Paweł Majtkowski, eToro Market Analyst said:

The RPP once again did not change the level of interest rates. This was in line with analysts' predictions. The last interest rate hike in Poland took place in October 2022. It can therefore be concluded, although the Council did not officially state this, that there will be no further rate hikes in Poland.

Although inflation has been falling sharply recently, it remains high all the time, reaching 11.5 percent in June. Despite the declines, Poland currently has the highest inflation in the European Union. In countries where inflation was previously higher, such as Latvia, it has fallen even more dramatically. And it seems that this state of affairs may continue in the coming months. Poland currently has the highest inflation in the EU, and at the same time the lowest unemployment, which seems an ideal mix for an interest rate hike. However, in the current situation, the first interest rate cut, which may occur in the fourth quarter of this year, seems more likely. However, this will be more of a political decision, due to the upcoming elections, than an economic one.
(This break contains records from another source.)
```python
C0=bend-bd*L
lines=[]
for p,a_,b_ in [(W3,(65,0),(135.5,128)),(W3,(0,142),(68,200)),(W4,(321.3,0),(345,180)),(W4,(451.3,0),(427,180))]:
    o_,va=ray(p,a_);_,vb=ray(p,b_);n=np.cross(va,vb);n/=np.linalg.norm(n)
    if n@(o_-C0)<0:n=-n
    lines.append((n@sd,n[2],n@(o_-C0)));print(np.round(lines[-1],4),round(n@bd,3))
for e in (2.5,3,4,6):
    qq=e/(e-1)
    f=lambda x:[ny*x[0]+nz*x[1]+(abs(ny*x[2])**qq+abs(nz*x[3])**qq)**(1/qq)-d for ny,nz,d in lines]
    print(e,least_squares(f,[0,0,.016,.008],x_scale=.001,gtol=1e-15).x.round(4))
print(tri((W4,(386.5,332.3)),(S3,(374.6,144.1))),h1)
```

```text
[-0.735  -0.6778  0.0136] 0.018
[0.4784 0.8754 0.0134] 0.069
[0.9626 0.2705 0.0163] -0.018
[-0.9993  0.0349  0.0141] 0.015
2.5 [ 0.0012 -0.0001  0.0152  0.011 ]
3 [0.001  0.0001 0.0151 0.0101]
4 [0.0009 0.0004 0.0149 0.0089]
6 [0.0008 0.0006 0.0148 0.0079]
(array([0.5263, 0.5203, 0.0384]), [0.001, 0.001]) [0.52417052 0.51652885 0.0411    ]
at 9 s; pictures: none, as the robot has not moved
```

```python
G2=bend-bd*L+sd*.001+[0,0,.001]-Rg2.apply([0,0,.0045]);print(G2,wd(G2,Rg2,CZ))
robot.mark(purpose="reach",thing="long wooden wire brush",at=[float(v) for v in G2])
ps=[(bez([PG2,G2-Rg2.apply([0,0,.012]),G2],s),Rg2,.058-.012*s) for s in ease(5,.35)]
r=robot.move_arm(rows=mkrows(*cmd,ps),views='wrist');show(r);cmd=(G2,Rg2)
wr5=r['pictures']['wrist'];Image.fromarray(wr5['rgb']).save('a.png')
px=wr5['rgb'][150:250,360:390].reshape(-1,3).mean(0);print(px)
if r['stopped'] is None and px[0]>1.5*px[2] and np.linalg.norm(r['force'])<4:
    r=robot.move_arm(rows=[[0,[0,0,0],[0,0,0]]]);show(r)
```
The continued fight against inflation could be jeopardized by the increased level of budget spending associated with the upcoming elections. The race to the Sejm is very close, and this will create a temptation to settle the race by making ever more far-reaching social promises.

With inflation falling, investor concerns about it are diminishing. In eToro's Retail Investors Beat survey covering the last quarter, the percentage of investors considering inflation as the biggest external risk fell from 27 percent to just 7 percent. At the same time, the number of investors worried about the state of the Polish economy rose strongly, from 8 percent to 36 percent. This is a result of concerns about a possible recession and the possible financial impact of the election campaign, also evident in the survey.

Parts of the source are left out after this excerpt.